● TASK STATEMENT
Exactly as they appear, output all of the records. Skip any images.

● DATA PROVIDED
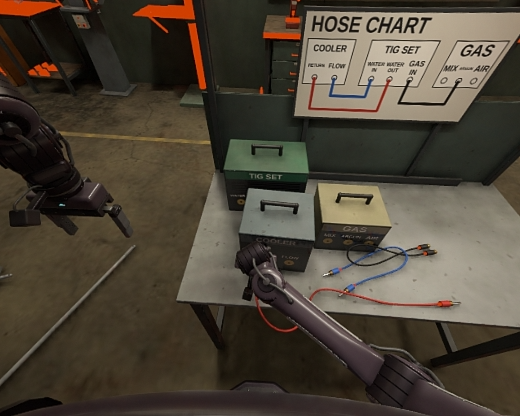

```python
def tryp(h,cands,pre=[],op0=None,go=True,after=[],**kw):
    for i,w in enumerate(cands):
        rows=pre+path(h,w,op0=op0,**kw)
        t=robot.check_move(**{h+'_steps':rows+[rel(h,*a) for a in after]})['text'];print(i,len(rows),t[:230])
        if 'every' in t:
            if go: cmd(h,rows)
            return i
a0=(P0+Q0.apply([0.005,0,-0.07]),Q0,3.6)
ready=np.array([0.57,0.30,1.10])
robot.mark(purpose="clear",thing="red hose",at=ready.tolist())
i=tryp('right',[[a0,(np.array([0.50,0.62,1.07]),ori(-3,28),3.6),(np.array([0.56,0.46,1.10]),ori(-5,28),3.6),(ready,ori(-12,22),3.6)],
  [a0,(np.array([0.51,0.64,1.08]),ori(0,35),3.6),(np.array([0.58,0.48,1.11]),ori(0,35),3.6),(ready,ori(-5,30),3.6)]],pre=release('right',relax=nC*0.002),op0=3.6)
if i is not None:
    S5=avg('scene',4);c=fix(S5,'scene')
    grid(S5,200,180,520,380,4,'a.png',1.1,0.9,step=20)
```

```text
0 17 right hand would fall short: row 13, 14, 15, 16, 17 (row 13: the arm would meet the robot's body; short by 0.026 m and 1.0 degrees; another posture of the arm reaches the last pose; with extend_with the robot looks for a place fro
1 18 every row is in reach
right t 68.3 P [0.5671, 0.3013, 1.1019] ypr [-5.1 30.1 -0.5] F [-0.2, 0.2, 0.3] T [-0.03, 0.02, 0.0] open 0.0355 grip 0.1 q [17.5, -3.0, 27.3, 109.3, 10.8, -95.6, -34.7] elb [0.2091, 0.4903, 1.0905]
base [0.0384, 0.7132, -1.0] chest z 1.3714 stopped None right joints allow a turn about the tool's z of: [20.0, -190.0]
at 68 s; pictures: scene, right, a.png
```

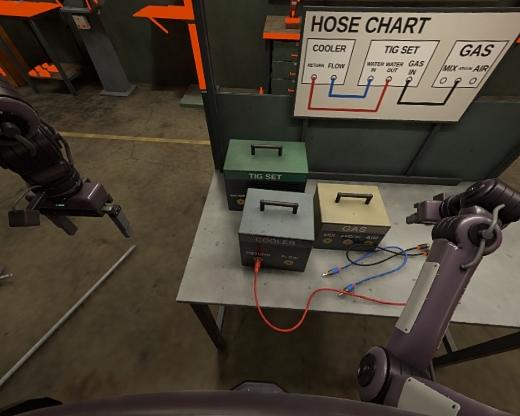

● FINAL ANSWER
```python
def tryp(h,cands,pre=[],op0=None,go=True,after=[],**kw):
    for i,w in enumerate(cands):
        rows=pre+path(h,w,op0=op0,**kw)
        t=robot.check_move(**{h+'_steps':rows+[rel(h,*a) for a in after]})['text'];print(i,len(rows),t[:230])
        if 'every' in t:
            if go: cmd(h,rows)
            return i
a0=(P0+Q0.apply([0.005,0,-0.07]),Q0,3.6)
ready=np.array([0.57,0.30,1.10])
robot.mark(purpose="clear",thing="red hose",at=ready.tolist())
i=tryp('right',[[a0,(np.array([0.50,0.62,1.07]),ori(-3,28),3.6),(np.array([0.56,0.46,1.10]),ori(-5,28),3.6),(ready,ori(-12,22),3.6)],
  [a0,(np.array([0.51,0.64,1.08]),ori(0,35),3.6),(np.array([0.58,0.48,1.11]),ori(0,35),3.6),(ready,ori(-5,30),3.6)]],pre=release('right',relax=nC*0.002),op0=3.6)
if i is not None:
    S5=avg('scene',4);c=fix(S5,'scene')
    grid(S5,200,180,520,380,4,'a.png',1.1,0.9,step=20)
```

```text
0 17 right hand would fall short: row 13, 14, 15, 16, 17 (row 13: the arm would meet the robot's body; short by 0.026 m and 1.0 degrees; another posture of the arm reaches the last pose; with extend_with the robot looks for a place fro
1 18 every row is in reach
right t 68.3 P [0.5671, 0.3013, 1.1019] ypr [-5.1 30.1 -0.5] F [-0.2, 0.2, 0.3] T [-0.03, 0.02, 0.0] open 0.0355 grip 0.1 q [17.5, -3.0, 27.3, 109.3, 10.8, -95.6, -34.7] elb [0.2091, 0.4903, 1.0905]
base [0.0384, 0.7132, -1.0] chest z 1.3714 stopped None right joints allow a turn about the tool's z of: [20.0, -190.0]
at 68 s; pictures: scene, right, a.png
```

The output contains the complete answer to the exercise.